Com 79,6% de eficácia, a vacina Butantan-DV é de dose única e indicada para pessoas de 4 a 59 anos, tanto para quem já teve a doença quanto para os nunca contaminados. Apesar de feita para proteger contra os quatro sorotipos do vírus da dengue, ainda não há dados de eficácia para os sorotipos 3 e 4, o que é uma outra preocupação do vice-presidente da SBI.
— Há uma boa perspectiva acerca da vacina do Butantan, mas ainda não existem dados publicados sobre a eficácia contra todos os sorotipos. Por mais que sejamos otimistas, ainda não temos esses resultados de forma palpável — disse.
Dengvaxia
A primeira vacina autorizada no Brasil contra a dengue, a Dengvaxia, do laboratório francês Sanofi, também nunca chegou ao SUS por apresentar riscos a quem nunca tinha pego a doença. Este imunizante está disponível apenas em clínicas privadas e é indicado somente para evitar reinfecções, que costumam ser mais graves.
“Em relação à vacina Dengvaxia, o imunizante demonstrou aumento de risco de agravamento da doença para pessoas soronegativas, ou seja, que nunca tiveram dengue antes.
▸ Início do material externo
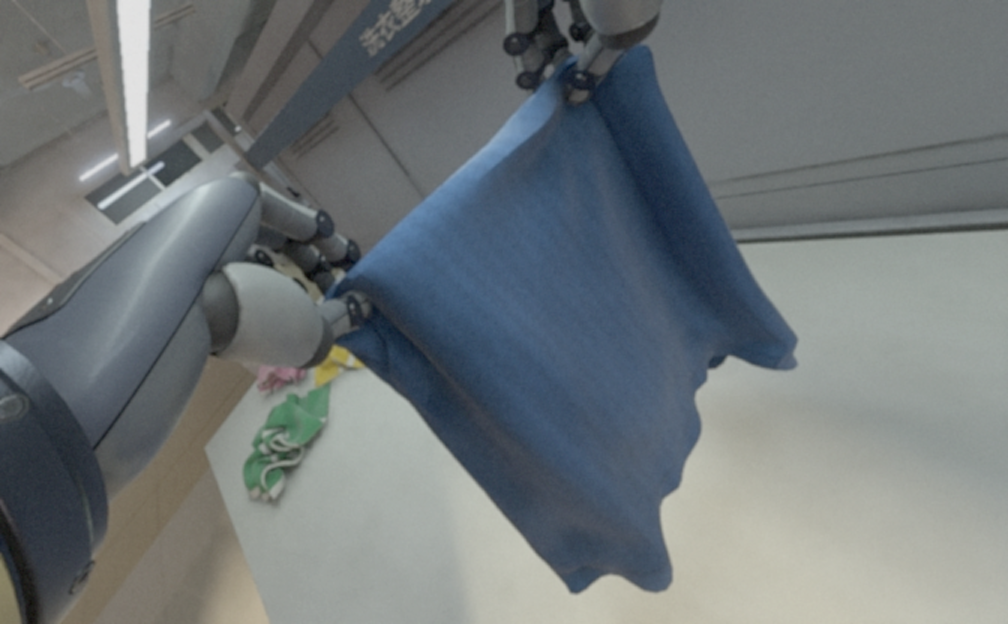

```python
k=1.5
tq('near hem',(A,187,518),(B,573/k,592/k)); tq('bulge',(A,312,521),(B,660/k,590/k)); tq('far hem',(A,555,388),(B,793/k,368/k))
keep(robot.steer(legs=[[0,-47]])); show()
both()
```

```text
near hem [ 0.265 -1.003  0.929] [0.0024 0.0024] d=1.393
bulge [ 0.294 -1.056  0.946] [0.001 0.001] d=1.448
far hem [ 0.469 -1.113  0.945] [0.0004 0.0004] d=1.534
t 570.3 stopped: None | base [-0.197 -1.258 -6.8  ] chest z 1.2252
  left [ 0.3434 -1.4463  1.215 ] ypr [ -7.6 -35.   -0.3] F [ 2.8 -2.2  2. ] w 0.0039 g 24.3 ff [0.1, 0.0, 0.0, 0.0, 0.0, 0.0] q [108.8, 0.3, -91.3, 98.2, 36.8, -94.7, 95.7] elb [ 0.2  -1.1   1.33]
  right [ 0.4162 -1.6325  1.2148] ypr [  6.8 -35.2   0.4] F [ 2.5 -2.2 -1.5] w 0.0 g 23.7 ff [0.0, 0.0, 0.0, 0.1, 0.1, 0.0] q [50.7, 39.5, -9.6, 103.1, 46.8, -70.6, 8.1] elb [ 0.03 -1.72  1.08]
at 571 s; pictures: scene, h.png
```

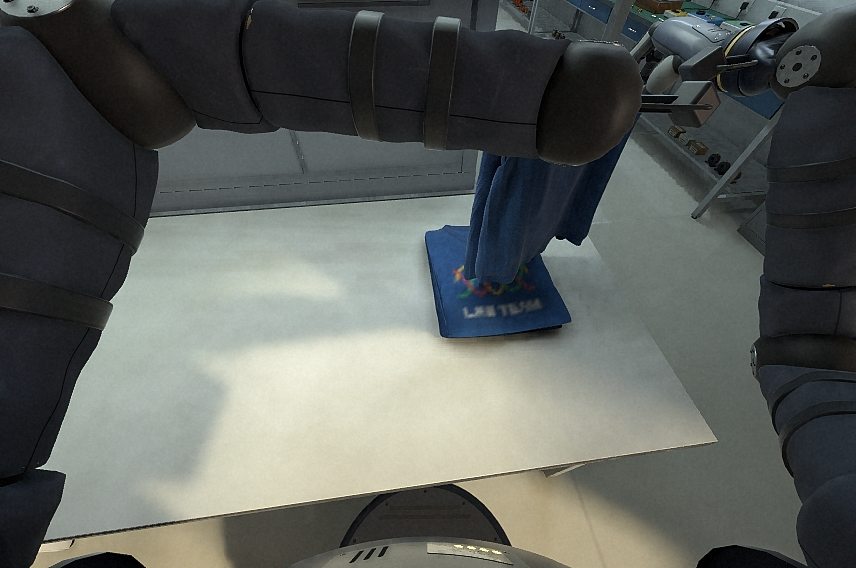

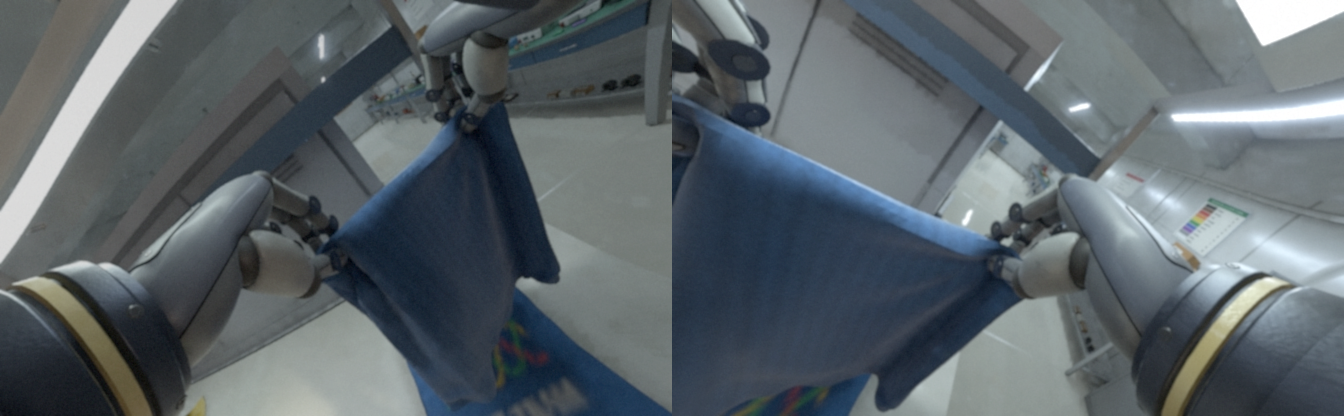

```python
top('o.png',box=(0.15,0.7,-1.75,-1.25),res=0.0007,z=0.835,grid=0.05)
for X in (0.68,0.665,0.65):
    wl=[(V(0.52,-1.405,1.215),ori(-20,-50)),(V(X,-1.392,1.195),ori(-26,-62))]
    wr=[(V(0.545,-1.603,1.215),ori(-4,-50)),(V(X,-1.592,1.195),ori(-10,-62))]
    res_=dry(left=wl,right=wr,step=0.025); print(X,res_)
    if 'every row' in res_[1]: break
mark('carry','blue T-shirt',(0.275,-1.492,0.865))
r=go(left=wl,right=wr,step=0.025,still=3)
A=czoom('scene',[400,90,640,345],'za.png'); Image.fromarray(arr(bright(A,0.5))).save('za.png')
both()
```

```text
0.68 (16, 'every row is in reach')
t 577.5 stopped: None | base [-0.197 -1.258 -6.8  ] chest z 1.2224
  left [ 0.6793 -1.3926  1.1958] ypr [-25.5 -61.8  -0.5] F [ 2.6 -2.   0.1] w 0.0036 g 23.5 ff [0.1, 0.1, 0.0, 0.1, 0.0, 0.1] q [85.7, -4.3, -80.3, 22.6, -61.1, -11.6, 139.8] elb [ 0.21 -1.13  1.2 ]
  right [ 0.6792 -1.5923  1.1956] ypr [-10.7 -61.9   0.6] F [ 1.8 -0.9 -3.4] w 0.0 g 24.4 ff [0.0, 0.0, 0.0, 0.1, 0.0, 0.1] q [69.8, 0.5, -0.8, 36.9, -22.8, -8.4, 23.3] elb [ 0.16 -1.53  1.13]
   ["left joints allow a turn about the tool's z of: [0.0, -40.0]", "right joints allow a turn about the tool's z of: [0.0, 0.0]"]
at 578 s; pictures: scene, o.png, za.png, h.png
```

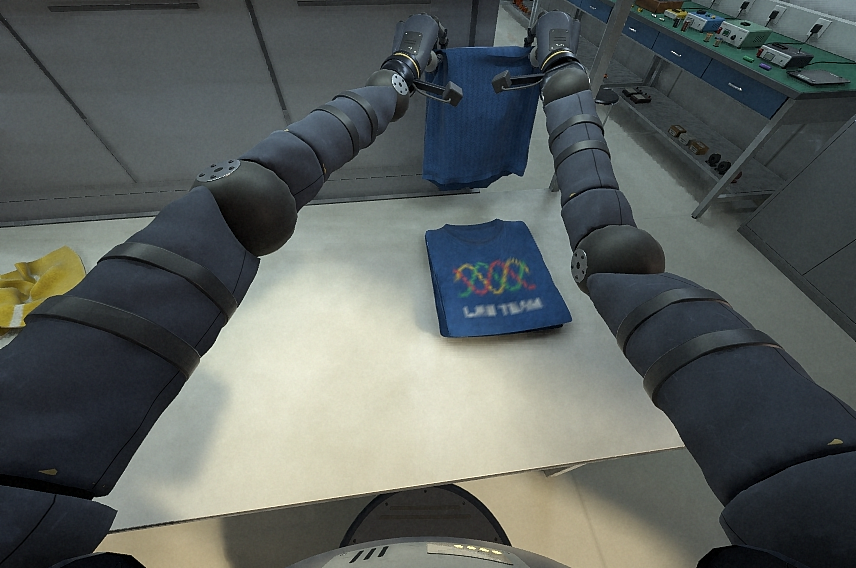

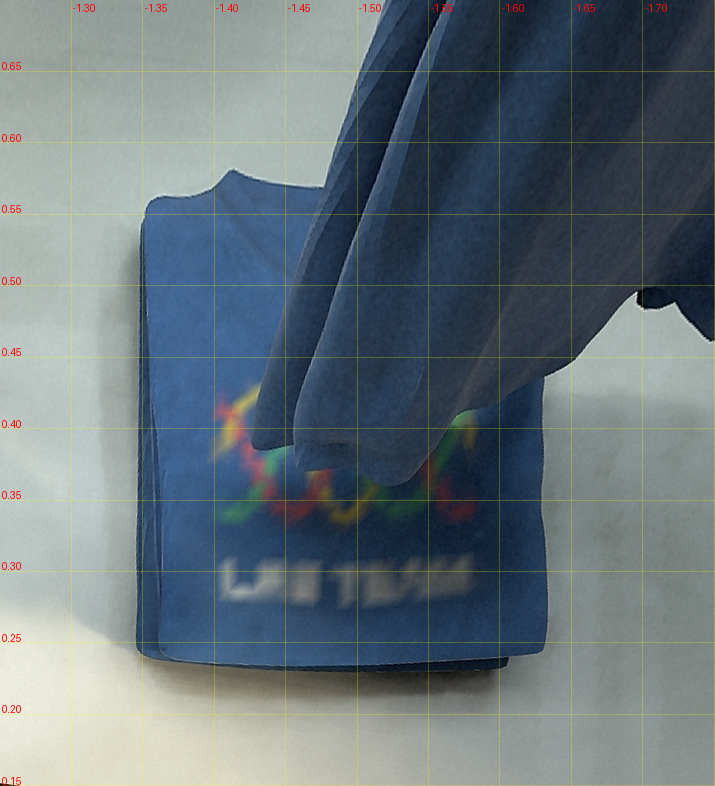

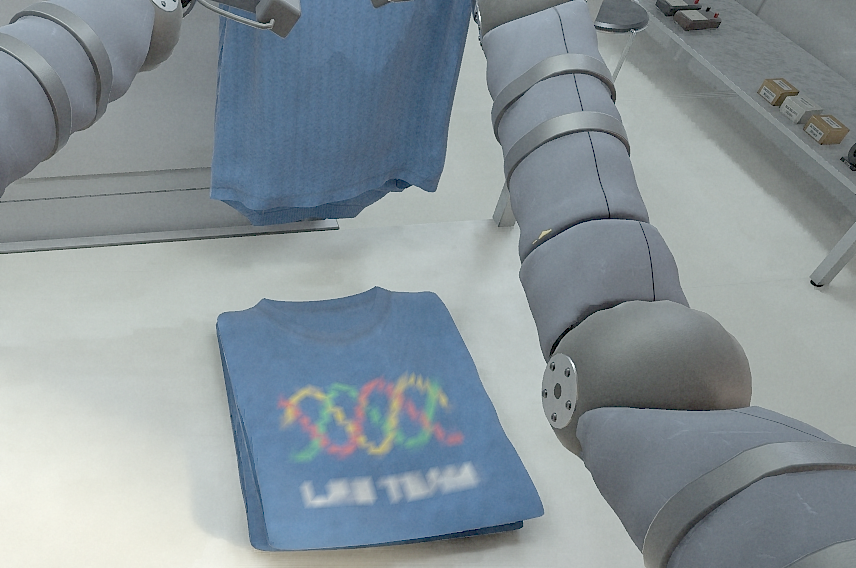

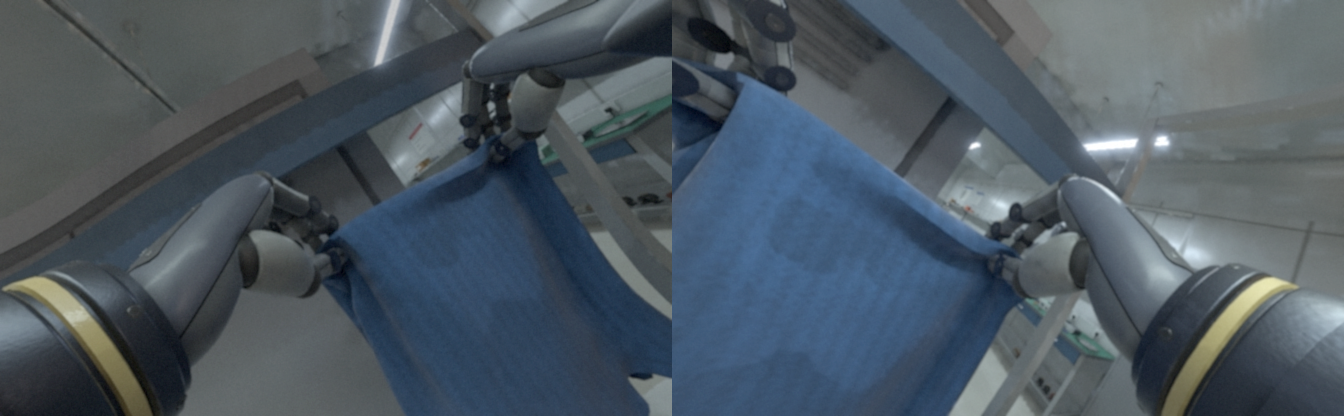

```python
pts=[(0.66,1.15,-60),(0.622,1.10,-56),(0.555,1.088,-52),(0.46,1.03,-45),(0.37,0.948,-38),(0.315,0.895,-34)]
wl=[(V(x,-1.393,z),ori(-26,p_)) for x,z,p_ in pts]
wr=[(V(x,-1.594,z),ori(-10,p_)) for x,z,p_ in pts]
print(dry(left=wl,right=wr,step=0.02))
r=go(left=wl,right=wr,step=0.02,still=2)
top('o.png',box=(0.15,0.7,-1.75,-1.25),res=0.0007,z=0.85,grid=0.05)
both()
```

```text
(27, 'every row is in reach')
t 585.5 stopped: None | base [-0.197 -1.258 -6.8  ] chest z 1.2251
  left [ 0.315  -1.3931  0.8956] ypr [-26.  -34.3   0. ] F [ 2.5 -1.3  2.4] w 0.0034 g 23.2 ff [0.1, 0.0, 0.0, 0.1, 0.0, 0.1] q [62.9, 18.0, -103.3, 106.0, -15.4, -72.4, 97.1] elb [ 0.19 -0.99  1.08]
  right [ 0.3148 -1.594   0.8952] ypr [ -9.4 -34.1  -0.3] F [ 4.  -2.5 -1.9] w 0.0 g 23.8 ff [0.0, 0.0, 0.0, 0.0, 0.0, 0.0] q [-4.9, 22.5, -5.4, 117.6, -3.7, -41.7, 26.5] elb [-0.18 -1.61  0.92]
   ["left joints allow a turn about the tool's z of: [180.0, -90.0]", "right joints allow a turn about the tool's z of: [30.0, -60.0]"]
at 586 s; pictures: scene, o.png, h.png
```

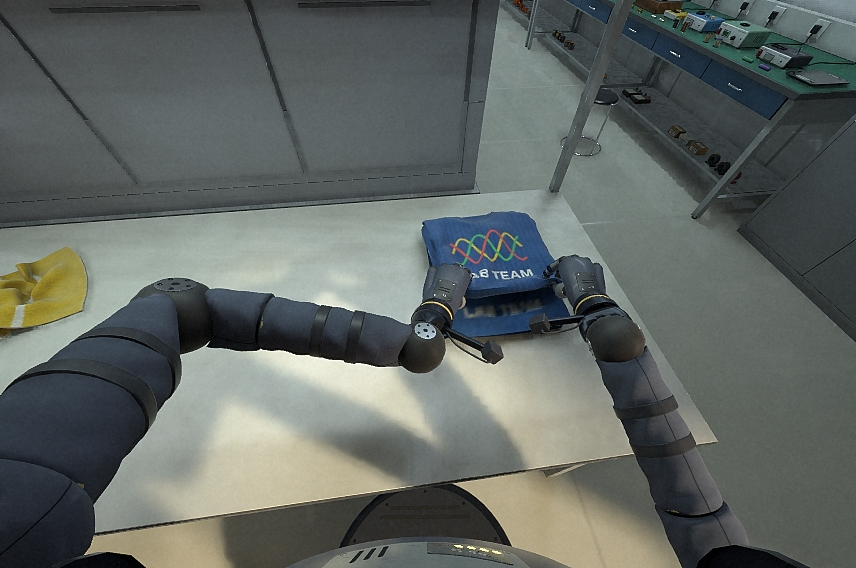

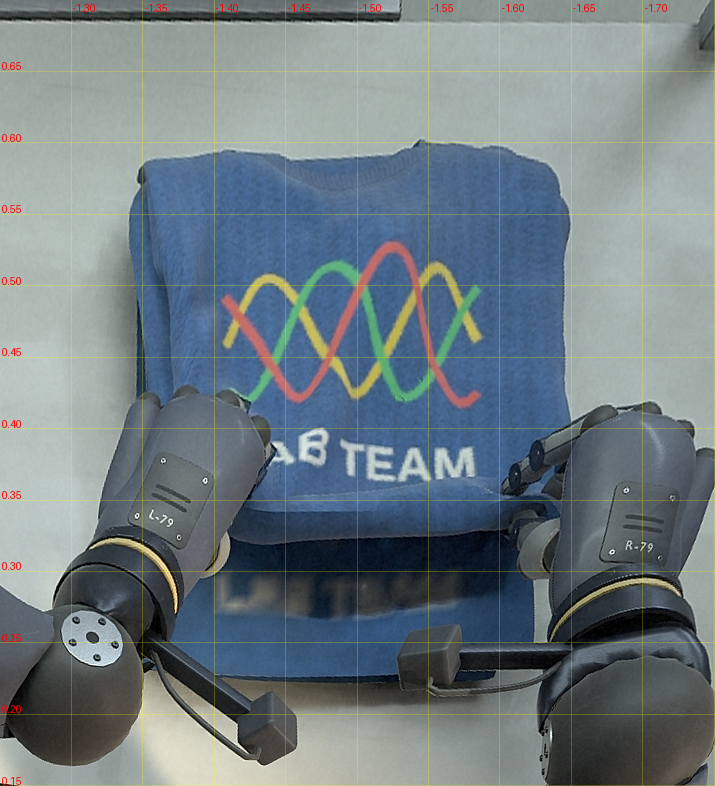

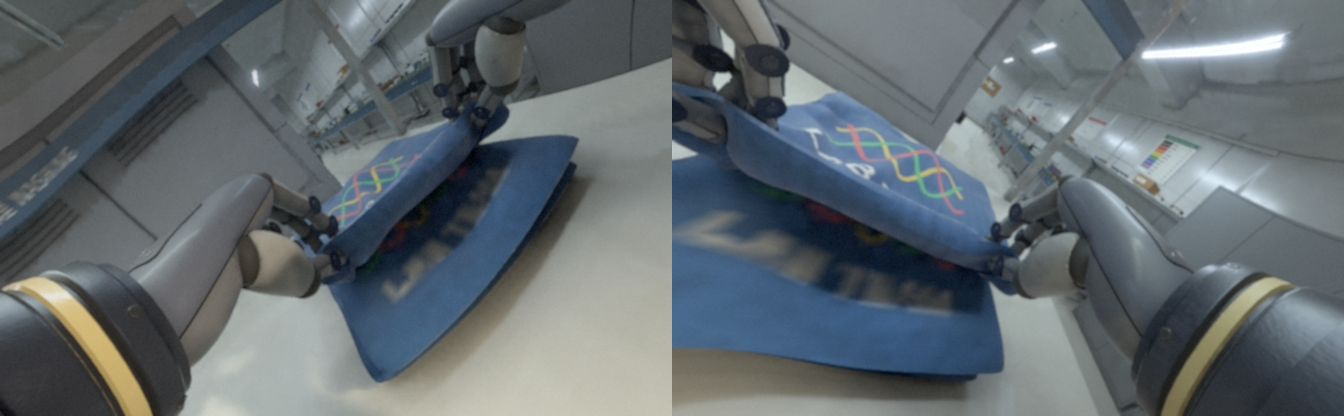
Dessa forma, após discussões com o Comitê Técnico Assessor em Imunizações (CTAI), não houve a recomendação para a implantação do imunizante no Calendário Nacional de Vacinação”, explicou o ministério em nota.
O médico sanitarista Claudio Maeirovitch lembra que a Dengvaxia só foi mostrar problemas após sua aprovação no país, em 2015:
— Naquele momento, a vacina não demonstrava problemas, mas o ministério não tinha ainda concluído por sua indicação. O Paraná resolveu incorporá-la de forma independente, e, algum tempo depois, estudos demonstraram que ela tinha eficácia inferior para um certo sorotipo de dengue. Além disso, as pessoas que não tinham tido dengue anteriormente e recebiam a vacina ficavam com chance maior de ter complicações. Estava fadada a ser uma vacina de pouca adesão — afirmou o especialista.